Speaking of staffing, more and more physicians are now employed by hospitals. What does this mean to health care consumers?

Jeff Wells: It means less independence, which in today’s system means the providers are improperly incentivized to increase health care consumption, not prevent it. Hospitals are big businesses, and primary care is the loss leader that brings the masses to their doors and paves the way for consuming their priciest services—like imaging and surgery.

Christopher Habig: It is bad. Hospitals earn more money by keeping people sick. They have no interest in healing a patient. They have no interest in letting their primary care physicians help patients. They want referrals. They want you to have surgery, whether you need it or not.

What is “value-based care” and how is it different from how most health systems operate today?

Christopher Habig: This is another great buzzword that means something different than it sounds. Value-based care just means that a hospital will be penalized financially if a patient has to come back. The hospital says that it is “at risk,” meaning it would lose money if a patient was re-admitted. It will most likely lead to hospitals discharging patients into long-term care facilities that they control just to get them out of the hospital. This also means that they’ll probably start penalizing physicians financially, leading to more doctors leaving the medical field.

Jeff Wells: Today’s health systems operate on volume—more procedures, more visits, more money. It’s transactional. Value-based care operates on outcomes and is based on relationships. We operate a value-based model at Marathon Health, and our providers spend 32 minutes with each patient on average—considerably more than in the traditional setting. As a provider in the value-based model, I’m digging into family history, mental health, nutritional and exercise habits. If I don’t have the time to ask the questions that help us identify true root causes and build relationships that engender trust, how can I drive sustainable change? Without sustainable change, how can we transform a health care system that keeps spending more and getting less? The simple answer is, we can’t.

What health care models are showing the most promise today, and what can we learn from these disruptors?

Jeff Wells: Patient-centered models of care show the most promise. The only way we change the perception of health care in this country is if we change how we deliver care. Care must be relationship-based. For Marathon, we focus on the Quadruple Aim: empowering world-class providers, creating amazing patient experiences, improving health outcomes, and lowering health care costs. We give providers the tools they need to succeed, such as better data, programs to manage chronic conditions, and visibility into the patient’s full medical journey. We build a long-term relationship with the patients, and act as their “home base” for all of their health care needs, whether it be preventive care, needing a surgery, understanding a bill, or finding the right benefits program.

Christopher Habig: Membership-based health care. Direct primary care or concierge business models show that everyone wants simplicity. Easy to understand monthly prices, no copays or barriers. It is an old-school way of practicing medicine that frees up our doctors and actually respects our patients.

What can be done relatively quickly to improve our health care system? And what are some longer-term fixes?

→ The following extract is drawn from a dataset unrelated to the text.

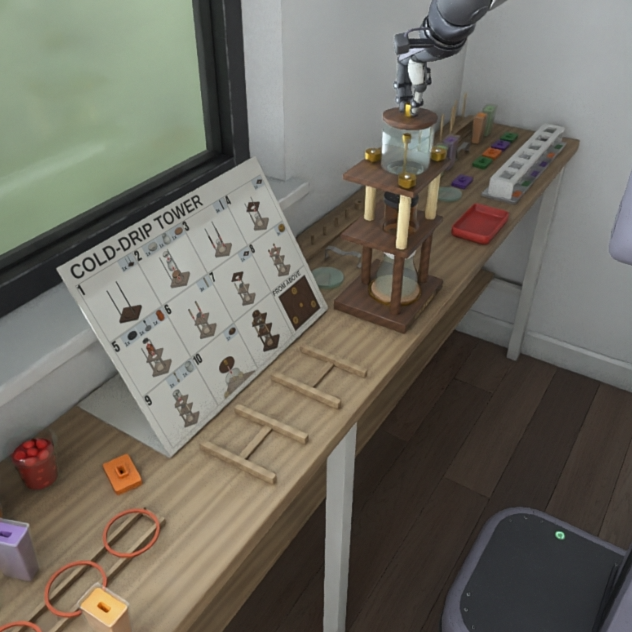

Christopher Habig: At the state level, abolish non-compete agreements for physicians. This would allow patients to maintain the continuity of care from a trusted physician regardless of where that doctor worked. Enforce price transparency laws. Longer term, get hospitals out of the primary care business. At the federal level, de-couple commercial insurance from employment, make premiums tax-deductible for individuals. Increase funding for physician residency programs.

Jeff Wells: A quick fix is to over-invest in primary care. Studies have proven in a variety of ways that when individuals utilize high quality, independent primary care they live healthier lives and cost the health care system less money. Longer term, we need to demand more from our health plans and hospital systems to hold them accountable for bending the cost curve, not simply providing more and more unnecessary care at increasing costs.